影片將鏡頭對準了處于社會最底層的中國工人,他們一直是中國崛起的最基礎的力量,但他們卻一直被忽視,被冷落。影片在互聯網上選取了6位不同工種、不同年齡地域的工人詩人,作為主人公。他們中有自殺身亡的富士康工人,有服裝工人、叉車工人、少數民族工人、爆破工人,也有在地下幾百米工作的礦工。他們有愛有恨,有死亡也有新生的詩是一個個不平凡的平凡人的故事。觀眾也會看到一個個崛起的中國和文明世界的中國制造背后的故事。

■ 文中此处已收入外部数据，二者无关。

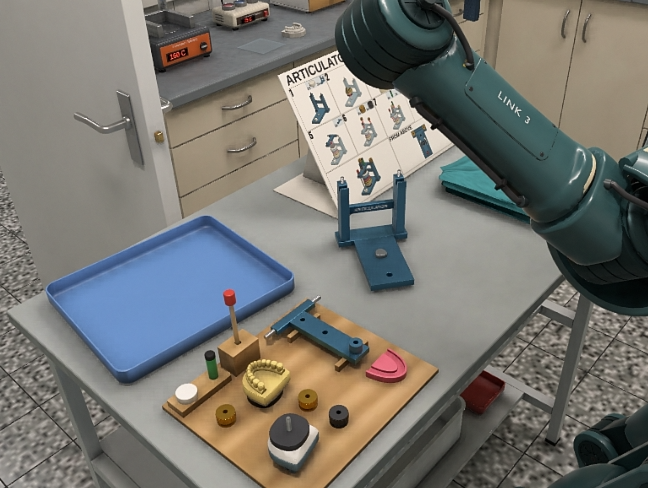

該片在2015年榮獲上海國際電影節金爵獎最佳紀錄片,同年入圍第52屆金馬獎最佳紀錄片和最佳剪輯獎,也在中國(廣州)國際紀錄片節上榮獲最佳紀錄片獎和最佳音效獎及阿姆斯特丹國際紀錄片節最佳新晉紀錄片導演獎。但是在中國,紀錄片在電影院一般不會排片,即使排片也會面臨排片量少,時段差的難題。因此,導演等人除了爭取影院排片外,還創新性地在互聯網發起了觀影眾籌計劃。目前《我的詩篇》放映計劃已經發展到全國200多個城市。每個城市的群眾都可以參與到這項計劃中,每湊足固定的人數,便有足夠資金在影院安排一個場次來播放該片。在影片傳播方面,導演還啟動了觀影發起人計劃。他解釋說:“如果一個觀眾愿意支持這部電影,并通過自己的行動、人脈和影響力,至少召集60人在院線開一場觀影會,就能幫助《我的詩篇》進行有效的傳播。”目前已經召集了超過200名觀影發起人。“他們都是全國各地的普通觀眾,但都親力親為地參與了紀錄片放映方式的轉變過程。”

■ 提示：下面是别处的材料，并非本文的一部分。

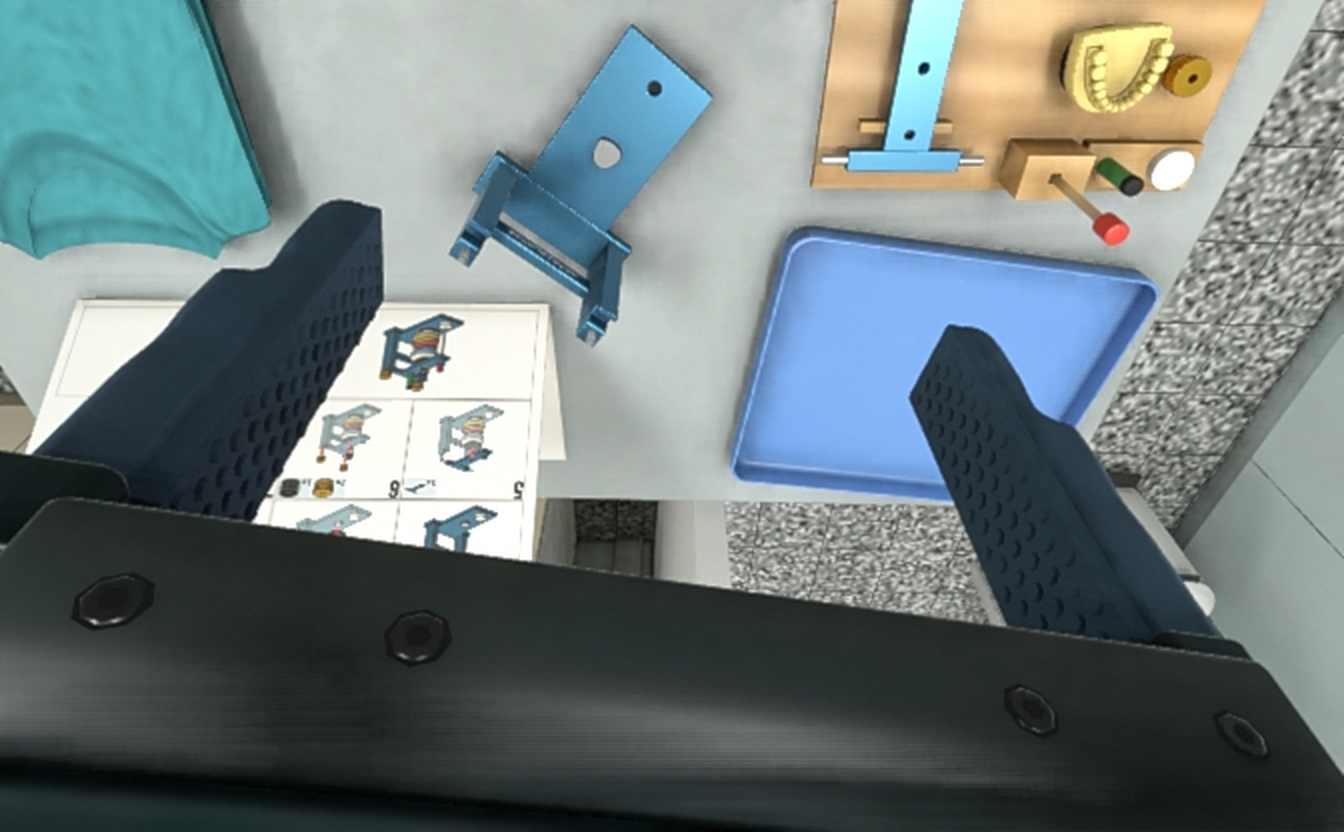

基于影片在籌資和放映模式的成功,《我的詩篇》執行制片人蔡慶增在2015年光影紀年論壇上分享了這部作品的傳播過程。他將該片的傳播過程分為前期、中期和后期。前期要用一場電影活動化的互聯網傳播來打造知名度,主要包括在互聯網上征集主人公、發起資金眾籌項目、舉辦云端朗誦會和與網易的“一五一詩”互聯網讀詩活動。中期是放映階段,用影片的溫度來連接觀眾的社會群體。主要是以啟動“百城眾籌觀影”計劃,目標完成1000人發起眾籌、眾籌輔導員群裂變的方式和以80-90個短片作為網絡傳播介質的方式來實現紀錄片的傳播。僅在愛奇藝一個視頻平臺已經有近45萬的播放量。
紀錄片在我國的發展并不順暢,相對于電影來說,觀看紀錄片的觀眾比例比較少。無論是內容眾籌模式還是資金眾籌模式創作的紀錄片,這些創新方式的意義都在于將紀錄片貼近每個人,讓更多的人參與中來,擴大紀錄片的影響力。但最基本的還是需要逐步提高紀錄片的質量。